Game costs soar but dare not raise prices? Former Sony President reveals the truth about the industry

Game costs soar but dare not raise prices? Former Sony President reveals the truth about the industry

Aug 16 2025

Recently, Shawn Layden, former president of Sony Global Studios, shared a series of unique insights on the current phenomenon of rising prices and development costs of 3A games in an interview with Gamesindustry.biz.

Leden mentioned that despite the continued intensification of inflation and the cost of game development has increased exponentially, the retail prices of premium games have been almost "unchanged" in the past 20 years.

  As for this contradiction, he analyzed: "I think the root cause is fear.

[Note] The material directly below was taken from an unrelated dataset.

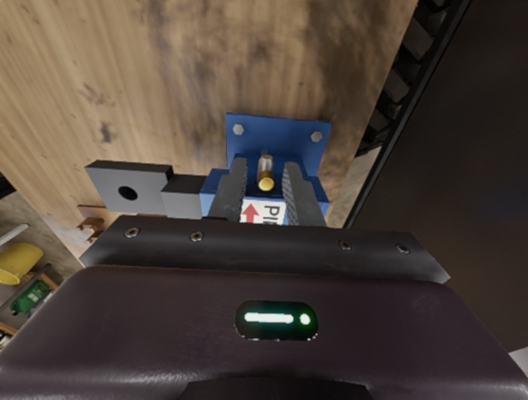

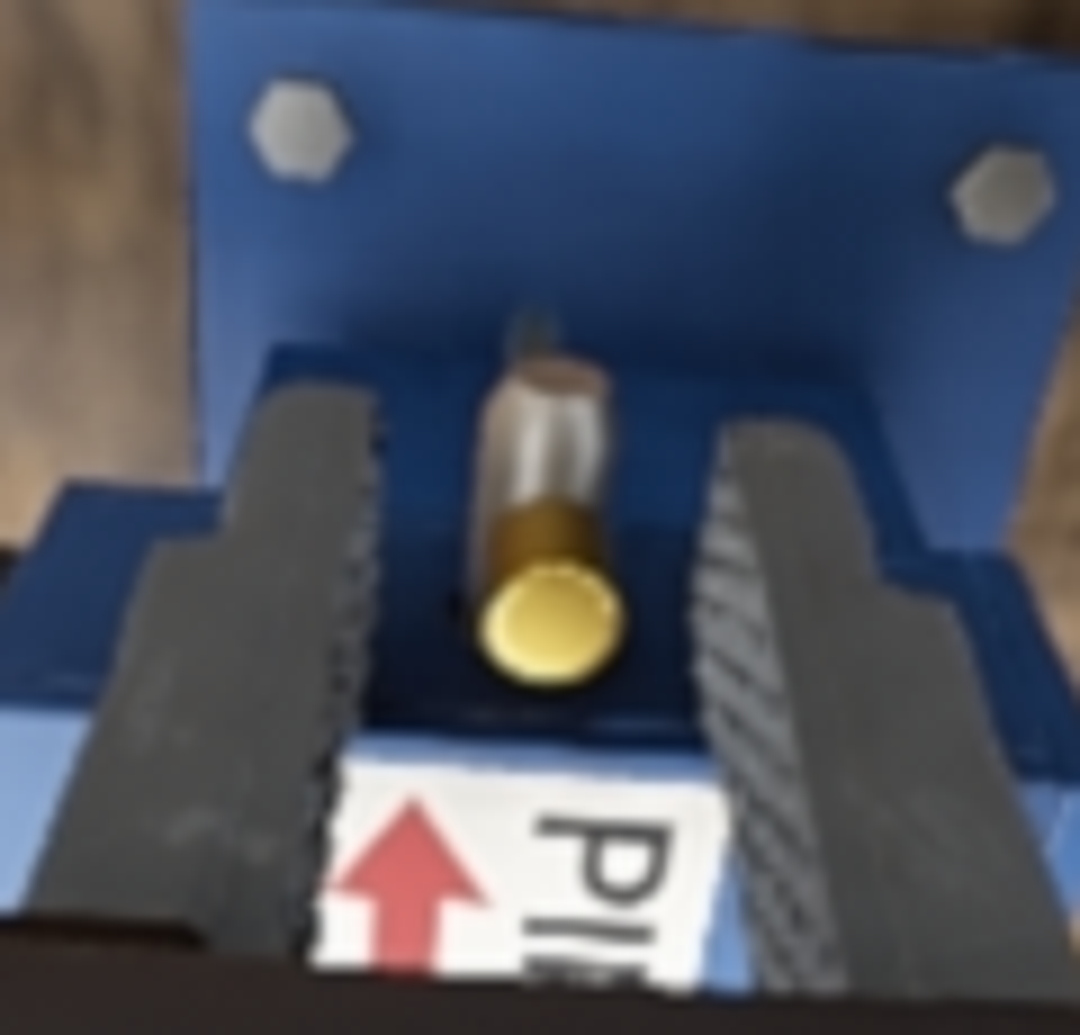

No company is willing to increase prices first, for fear of losing players. In the end, everyone can only silently bear the decline in operating income and profit margins."

  He recalled the PS1 era and said with emotion: "At that time, there were more sports cars parked in the company's parking lot than the PS4 era. The reason is very simple. In the PS1 era, if a game could sell 20 million copies, each price was $60, while the production cost was only $10 million, the profit was quite considerable. But in the PS4 era, the same sales volume of 20 million copies and the selling price of $60, the production cost soared to $160 million, which was completely different."

Leden believes that according to common sense, the price of the game should be gradually increased with the update of each generation of hosts. However, the game industry has bet on growth, adhering to the concept of "as long as it continues to grow, it can continue even if it is not profitable for the time being." But he stressed that the industry is approaching the critical point: "The development cost is ridiculously high. If a game's production cost exceeds $200 million, the profit margin will become extremely limited unless you can expect sales to reach 25 million copies. But except for big players like Rockstar, it is difficult for other companies to have such sales expectations."

In order to cope with the soaring development costs, industry leaders have been trying other ways to make up for it. "They would think, 'If you don't dare to raise the price directly, then keep the original price and make the extra cost back through DLC, microtransactions, battle passes, season tickets - whatever you call it -. Is this feasible?'" He also pointed out that the price of the game's luxury version is often easily exceeded $100 or even higher today, and it also comes with extra virtual items such as skins and weapons. And these virtual items cost almost negligible to publishers. "So, they're actually quietly increasing the mid-price range of the game."